Improving your MIDI Environment

Article from Sound On Sound, August 1992

In part one of this two-part article, Martin Russ looks at how the right software can make the difference between a studio full of lonely synths, samplers and other gadgets, and a powerful integrated setup.

MIDI can hardly be accused of standing still. The limits of what hardware can be controlled by MIDI are expanding all the time, with tape recorders and lighting equipment among the more recent additions to the fold. But the scope of MIDI expands as well, from the deliberately simplified structure of General MIDI, through to the large LAN-based MIDI networks in large studios. (A LAN — Local Area Network — is a means of sharing data between several computers and peripherals.) Actually, the fundamental ideas behind both General MIDI and the latest ideas for using big MIDI systems are very similar — they both aim to make using MIDI easier and less confusing. Rather than just using MIDI as a small component, it is possible to create a large and complete MIDI environment for producing sounds and music.

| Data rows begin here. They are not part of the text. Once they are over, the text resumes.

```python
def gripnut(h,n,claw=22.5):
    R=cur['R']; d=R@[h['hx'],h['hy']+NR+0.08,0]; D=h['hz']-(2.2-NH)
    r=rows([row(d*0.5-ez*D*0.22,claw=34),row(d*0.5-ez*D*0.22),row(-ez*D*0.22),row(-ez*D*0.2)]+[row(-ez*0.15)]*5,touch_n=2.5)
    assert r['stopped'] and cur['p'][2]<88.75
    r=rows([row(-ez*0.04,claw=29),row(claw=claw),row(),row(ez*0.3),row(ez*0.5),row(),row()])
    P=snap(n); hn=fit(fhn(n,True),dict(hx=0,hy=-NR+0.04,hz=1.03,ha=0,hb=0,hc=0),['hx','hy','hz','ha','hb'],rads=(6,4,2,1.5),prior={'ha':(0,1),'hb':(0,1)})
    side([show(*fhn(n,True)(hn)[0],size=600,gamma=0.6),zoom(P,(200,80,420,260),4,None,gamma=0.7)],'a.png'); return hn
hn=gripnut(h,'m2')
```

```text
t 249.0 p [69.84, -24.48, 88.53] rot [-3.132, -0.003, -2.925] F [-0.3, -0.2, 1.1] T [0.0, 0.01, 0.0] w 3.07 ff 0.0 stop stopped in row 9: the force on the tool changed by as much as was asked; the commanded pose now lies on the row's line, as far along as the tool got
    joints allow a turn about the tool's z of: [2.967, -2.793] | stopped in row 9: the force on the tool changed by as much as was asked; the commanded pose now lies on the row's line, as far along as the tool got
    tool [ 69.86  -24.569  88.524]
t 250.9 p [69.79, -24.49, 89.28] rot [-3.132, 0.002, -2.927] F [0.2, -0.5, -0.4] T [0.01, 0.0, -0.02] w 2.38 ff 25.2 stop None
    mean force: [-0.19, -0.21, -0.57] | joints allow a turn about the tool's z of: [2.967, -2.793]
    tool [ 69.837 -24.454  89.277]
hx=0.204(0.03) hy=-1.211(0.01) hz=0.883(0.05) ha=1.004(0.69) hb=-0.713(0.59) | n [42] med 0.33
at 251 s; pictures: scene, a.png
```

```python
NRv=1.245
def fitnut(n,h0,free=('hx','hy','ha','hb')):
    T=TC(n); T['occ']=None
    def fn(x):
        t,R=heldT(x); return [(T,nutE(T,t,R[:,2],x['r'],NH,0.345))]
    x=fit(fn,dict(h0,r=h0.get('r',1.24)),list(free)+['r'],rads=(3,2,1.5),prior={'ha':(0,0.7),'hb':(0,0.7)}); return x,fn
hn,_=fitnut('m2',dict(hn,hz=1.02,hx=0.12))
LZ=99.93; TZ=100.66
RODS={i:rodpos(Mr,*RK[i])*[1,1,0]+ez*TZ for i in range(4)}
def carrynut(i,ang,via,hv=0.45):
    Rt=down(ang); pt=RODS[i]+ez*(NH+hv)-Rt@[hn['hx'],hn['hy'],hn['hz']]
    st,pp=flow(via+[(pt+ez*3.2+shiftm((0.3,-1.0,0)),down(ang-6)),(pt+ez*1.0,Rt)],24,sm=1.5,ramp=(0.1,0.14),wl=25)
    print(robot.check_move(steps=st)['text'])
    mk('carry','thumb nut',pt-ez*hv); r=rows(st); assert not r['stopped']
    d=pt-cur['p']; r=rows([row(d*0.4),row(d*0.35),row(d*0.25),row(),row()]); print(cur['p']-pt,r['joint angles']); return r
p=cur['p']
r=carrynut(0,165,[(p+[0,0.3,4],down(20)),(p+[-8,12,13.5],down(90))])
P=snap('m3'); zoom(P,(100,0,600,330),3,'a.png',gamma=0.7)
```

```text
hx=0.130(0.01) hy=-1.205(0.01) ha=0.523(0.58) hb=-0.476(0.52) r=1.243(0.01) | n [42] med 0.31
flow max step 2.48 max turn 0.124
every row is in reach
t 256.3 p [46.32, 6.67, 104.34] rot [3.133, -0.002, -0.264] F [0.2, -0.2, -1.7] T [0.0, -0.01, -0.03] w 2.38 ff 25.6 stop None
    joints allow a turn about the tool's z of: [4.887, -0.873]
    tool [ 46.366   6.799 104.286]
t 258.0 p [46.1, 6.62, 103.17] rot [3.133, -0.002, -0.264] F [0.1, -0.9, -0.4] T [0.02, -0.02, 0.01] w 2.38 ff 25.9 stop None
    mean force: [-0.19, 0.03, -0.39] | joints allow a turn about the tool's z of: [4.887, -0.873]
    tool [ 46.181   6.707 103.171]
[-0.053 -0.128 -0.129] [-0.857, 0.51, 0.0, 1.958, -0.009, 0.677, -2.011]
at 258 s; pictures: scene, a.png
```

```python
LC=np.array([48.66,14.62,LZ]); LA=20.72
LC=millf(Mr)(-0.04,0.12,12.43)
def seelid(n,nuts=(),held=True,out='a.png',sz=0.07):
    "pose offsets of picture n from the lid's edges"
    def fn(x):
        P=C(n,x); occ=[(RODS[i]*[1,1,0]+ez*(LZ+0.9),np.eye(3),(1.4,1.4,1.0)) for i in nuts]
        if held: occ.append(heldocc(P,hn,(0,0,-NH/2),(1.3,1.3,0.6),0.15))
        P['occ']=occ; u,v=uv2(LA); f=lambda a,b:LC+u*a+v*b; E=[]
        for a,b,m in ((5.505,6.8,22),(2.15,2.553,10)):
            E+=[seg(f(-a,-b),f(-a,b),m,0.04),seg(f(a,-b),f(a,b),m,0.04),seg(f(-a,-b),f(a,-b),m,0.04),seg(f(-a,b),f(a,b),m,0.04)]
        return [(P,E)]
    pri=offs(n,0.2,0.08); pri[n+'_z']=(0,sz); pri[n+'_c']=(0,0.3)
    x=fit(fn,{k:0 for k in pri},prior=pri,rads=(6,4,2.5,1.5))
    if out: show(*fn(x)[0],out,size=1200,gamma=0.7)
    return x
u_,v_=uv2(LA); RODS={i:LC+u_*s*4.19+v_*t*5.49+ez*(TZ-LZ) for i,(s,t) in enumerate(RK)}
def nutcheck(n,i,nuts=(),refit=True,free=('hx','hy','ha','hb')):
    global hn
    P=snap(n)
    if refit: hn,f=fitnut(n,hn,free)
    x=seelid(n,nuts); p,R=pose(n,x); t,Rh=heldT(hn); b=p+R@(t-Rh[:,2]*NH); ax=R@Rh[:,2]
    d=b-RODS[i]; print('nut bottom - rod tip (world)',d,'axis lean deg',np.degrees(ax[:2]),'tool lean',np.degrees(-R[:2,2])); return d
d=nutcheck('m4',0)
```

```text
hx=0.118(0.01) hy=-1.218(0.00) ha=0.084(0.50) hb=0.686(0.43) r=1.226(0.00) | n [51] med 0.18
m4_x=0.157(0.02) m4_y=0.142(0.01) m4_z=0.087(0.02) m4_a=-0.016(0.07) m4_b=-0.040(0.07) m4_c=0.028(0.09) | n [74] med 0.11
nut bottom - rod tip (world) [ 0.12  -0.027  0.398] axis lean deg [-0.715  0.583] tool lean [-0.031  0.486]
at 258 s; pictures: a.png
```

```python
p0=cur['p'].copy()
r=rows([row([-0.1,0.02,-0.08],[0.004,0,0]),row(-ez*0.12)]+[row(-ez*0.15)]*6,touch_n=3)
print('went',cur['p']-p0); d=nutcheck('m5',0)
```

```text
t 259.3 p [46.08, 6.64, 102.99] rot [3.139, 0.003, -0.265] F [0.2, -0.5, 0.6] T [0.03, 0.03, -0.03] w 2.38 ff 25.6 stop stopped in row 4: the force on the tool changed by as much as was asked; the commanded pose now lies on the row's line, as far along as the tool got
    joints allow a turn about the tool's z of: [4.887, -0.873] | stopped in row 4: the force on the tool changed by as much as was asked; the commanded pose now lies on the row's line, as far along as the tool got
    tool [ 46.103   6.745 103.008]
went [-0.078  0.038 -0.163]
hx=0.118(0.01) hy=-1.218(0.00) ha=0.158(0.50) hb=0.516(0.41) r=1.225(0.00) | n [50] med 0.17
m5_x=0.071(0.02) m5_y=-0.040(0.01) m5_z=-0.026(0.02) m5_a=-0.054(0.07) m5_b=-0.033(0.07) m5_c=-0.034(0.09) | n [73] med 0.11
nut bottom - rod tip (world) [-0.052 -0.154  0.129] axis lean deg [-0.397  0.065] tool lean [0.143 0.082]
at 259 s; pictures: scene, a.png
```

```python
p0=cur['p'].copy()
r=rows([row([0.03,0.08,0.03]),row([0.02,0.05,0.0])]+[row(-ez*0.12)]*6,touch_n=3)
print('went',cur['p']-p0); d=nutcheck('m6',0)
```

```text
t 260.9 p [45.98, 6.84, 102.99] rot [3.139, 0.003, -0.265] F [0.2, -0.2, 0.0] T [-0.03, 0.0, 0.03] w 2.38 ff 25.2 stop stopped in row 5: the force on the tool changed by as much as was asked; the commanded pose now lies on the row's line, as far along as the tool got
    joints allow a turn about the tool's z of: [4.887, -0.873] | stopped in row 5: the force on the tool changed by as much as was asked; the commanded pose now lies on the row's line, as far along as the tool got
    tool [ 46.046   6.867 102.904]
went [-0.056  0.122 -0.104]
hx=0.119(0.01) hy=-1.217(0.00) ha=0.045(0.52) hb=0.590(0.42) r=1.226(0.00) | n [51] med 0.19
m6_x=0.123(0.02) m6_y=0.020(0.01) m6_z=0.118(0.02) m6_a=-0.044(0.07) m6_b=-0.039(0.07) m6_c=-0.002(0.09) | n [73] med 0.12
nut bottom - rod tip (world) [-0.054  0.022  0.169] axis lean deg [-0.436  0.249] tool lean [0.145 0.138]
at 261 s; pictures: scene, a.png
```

Total environments aren't new. A player piano, for example, is a good example of a self-contained music generating device. General MIDI has the same sort of self-sufficiency built in — armed with a GM sound module, some MIDI Files and a suitable MIDI File player, you can have a complete musical performance setup. A closed system like a player piano, or a GM module and player, has the advantage that you don't need any major add-ons to play the music — and you know that you will get repeatable results. This easy duplication of a 'pre-recorded' musical performance using piano rolls or MIDI Files only really works when you have detailed information about the whole of the system.

One of the major problems with MIDI has always been that its flexibility also made it difficult to use. With a couple of synths, a drum machine and a sequencer, it is surprisingly easy to produce a MIDI File which is almost impossible to play back on any other similar setup — and when you do succeed, the instrumentation and drums are certain to be nothing like the original. The task of describing exactly what you have used (and how) is difficult, whilst trying to recreate it some months later can be almost impossible. If only there was some way of tying any MIDI system together into something resembling a larger version of General MIDI.


Manufacturers don't call them environments. Organisers, Orchestrators, Integrators and many other names struggle to convey the basic idea: something which lets you use a big MIDI system with the same sort of ease as if it was just a simple 'fun' keyboard. In fact, the theme of bringing things together into a unified whole is already familiar from the workstation concept which has dominated the synthesizer world for the last couple of years. Interestingly, a similar idea is beginning to make its early appearances in the software world as well — in the past, editors, sequencers and programming languages have all been separate programs, with the user acting as the connection between them; we might draw an analogy with a setup consisting of a separate master keyboard, hardware sequencer, expander, and drum machine. All this hardware could be replaced by a suitable workstation, and the software equivalent can be called an 'environment', or even a 'virtual' workstation; you'll be hearing a lot more about them in the next few years.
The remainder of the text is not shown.